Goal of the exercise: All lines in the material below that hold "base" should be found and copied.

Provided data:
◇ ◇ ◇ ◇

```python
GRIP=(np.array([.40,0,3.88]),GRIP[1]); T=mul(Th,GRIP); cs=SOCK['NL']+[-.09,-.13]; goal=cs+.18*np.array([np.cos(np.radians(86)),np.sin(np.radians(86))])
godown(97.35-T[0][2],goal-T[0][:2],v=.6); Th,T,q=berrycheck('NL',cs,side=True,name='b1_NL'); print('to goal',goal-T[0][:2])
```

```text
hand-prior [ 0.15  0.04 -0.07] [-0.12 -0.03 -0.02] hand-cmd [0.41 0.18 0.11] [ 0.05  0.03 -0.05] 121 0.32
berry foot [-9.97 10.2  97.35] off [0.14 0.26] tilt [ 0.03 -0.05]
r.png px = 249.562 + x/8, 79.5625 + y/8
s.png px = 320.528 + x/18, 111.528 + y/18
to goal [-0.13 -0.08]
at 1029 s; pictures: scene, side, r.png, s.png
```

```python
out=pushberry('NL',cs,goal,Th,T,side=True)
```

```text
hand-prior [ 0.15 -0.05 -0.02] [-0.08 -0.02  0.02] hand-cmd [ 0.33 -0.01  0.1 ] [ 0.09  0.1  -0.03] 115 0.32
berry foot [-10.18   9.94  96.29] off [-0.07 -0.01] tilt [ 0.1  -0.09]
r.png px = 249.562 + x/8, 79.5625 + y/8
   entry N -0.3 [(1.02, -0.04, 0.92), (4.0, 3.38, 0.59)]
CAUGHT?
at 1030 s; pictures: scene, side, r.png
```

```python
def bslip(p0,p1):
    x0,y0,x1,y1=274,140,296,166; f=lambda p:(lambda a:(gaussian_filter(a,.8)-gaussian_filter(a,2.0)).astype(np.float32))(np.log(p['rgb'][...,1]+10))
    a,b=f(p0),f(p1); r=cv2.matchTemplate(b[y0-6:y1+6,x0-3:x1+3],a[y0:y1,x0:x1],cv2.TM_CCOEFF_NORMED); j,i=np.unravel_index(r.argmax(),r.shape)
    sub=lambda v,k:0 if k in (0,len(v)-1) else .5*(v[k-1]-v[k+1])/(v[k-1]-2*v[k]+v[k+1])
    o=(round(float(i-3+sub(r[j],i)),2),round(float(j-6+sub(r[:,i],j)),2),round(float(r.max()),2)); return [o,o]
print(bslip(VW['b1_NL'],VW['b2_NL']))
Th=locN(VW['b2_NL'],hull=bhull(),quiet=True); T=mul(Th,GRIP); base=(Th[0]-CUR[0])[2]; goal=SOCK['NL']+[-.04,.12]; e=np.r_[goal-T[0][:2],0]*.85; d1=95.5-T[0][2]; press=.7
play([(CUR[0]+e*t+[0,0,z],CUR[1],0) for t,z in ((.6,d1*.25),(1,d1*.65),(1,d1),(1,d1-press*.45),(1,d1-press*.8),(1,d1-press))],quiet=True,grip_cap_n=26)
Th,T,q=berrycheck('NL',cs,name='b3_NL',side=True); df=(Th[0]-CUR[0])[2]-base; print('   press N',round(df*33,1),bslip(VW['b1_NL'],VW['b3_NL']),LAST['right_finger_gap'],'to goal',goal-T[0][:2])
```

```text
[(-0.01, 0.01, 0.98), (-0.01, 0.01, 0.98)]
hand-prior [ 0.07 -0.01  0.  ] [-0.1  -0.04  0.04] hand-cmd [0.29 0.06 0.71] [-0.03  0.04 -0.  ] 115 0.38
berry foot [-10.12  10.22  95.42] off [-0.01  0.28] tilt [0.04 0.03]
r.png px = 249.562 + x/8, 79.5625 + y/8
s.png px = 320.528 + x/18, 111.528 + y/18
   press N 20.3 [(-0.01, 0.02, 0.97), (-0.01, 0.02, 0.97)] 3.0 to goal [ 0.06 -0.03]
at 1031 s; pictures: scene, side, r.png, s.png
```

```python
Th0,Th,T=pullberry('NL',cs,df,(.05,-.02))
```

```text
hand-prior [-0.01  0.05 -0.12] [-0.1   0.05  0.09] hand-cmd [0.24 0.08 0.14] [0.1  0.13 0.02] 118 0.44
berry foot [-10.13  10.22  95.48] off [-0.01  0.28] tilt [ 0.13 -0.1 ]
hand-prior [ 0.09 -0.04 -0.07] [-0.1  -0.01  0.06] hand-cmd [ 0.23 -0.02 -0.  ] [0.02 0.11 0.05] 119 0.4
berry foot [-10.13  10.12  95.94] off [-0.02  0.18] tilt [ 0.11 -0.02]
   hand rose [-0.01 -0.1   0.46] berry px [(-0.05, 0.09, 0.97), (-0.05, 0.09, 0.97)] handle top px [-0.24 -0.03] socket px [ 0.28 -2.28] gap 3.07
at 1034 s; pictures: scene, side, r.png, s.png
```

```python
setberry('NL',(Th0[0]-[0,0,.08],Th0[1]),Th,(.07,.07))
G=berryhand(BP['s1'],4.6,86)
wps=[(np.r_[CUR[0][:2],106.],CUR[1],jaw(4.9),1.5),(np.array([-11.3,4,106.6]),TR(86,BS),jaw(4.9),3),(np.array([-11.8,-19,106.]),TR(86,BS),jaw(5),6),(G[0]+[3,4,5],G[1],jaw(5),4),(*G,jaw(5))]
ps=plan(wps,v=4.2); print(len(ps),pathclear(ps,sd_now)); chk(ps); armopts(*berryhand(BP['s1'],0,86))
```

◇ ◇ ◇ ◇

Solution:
Th=locN(VW['b2_NL'],hull=bhull(),quiet=True); T=mul(Th,GRIP); base=(Th[0]-CUR[0])[2]; goal=SOCK['NL']+[-.04,.12]; e=np.r_[goal-T[0][:2],0]*.85; d1=95.5-T[0][2]; press=.7
Th,T,q=berrycheck('NL',cs,name='b3_NL',side=True); df=(Th[0]-CUR[0])[2]-base; print('   press N',round(df*33,1),bslip(VW['b1_NL'],VW['b3_NL']),LAST['right_finger_gap'],'to goal',goal-T[0][:2])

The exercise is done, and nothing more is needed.